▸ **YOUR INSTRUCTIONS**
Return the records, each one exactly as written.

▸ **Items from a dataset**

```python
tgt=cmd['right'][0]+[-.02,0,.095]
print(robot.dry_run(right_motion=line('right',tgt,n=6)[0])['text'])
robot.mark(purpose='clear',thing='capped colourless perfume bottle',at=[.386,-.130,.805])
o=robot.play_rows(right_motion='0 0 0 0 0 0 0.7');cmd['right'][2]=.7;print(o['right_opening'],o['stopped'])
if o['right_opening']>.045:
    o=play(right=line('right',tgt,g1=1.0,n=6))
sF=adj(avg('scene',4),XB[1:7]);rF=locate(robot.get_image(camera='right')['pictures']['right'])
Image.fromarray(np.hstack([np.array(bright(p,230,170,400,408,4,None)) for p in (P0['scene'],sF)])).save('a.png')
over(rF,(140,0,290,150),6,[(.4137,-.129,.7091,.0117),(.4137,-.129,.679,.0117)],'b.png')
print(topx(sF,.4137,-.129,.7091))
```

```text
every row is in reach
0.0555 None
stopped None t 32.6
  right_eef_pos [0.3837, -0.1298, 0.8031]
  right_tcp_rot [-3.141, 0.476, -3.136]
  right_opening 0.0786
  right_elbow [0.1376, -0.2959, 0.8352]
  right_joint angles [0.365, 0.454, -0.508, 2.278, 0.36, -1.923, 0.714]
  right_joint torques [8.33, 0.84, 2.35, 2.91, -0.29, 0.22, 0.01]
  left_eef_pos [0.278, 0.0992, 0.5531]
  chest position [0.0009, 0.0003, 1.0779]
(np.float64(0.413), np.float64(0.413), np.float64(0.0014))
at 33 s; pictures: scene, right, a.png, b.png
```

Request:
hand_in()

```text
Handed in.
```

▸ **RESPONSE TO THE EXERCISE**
```python
tgt=cmd['right'][0]+[-.02,0,.095]
print(robot.dry_run(right_motion=line('right',tgt,n=6)[0])['text'])
robot.mark(purpose='clear',thing='capped colourless perfume bottle',at=[.386,-.130,.805])
o=robot.play_rows(right_motion='0 0 0 0 0 0 0.7');cmd['right'][2]=.7;print(o['right_opening'],o['stopped'])
if o['right_opening']>.045:
    o=play(right=line('right',tgt,g1=1.0,n=6))
sF=adj(avg('scene',4),XB[1:7]);rF=locate(robot.get_image(camera='right')['pictures']['right'])
Image.fromarray(np.hstack([np.array(bright(p,230,170,400,408,4,None)) for p in (P0['scene'],sF)])).save('a.png')
over(rF,(140,0,290,150),6,[(.4137,-.129,.7091,.0117),(.4137,-.129,.679,.0117)],'b.png')
print(topx(sF,.4137,-.129,.7091))
```

```text
every row is in reach
0.0555 None
stopped None t 32.6
  right_eef_pos [0.3837, -0.1298, 0.8031]
  right_tcp_rot [-3.141, 0.476, -3.136]
  right_opening 0.0786
  right_elbow [0.1376, -0.2959, 0.8352]
  right_joint angles [0.365, 0.454, -0.508, 2.278, 0.36, -1.923, 0.714]
  right_joint torques [8.33, 0.84, 2.35, 2.91, -0.29, 0.22, 0.01]
  left_eef_pos [0.278, 0.0992, 0.5531]
  chest position [0.0009, 0.0003, 1.0779]
(np.float64(0.413), np.float64(0.413), np.float64(0.0014))
at 33 s; pictures: scene, right, a.png, b.png
```

Request:
hand_in()

```text
Handed in.
```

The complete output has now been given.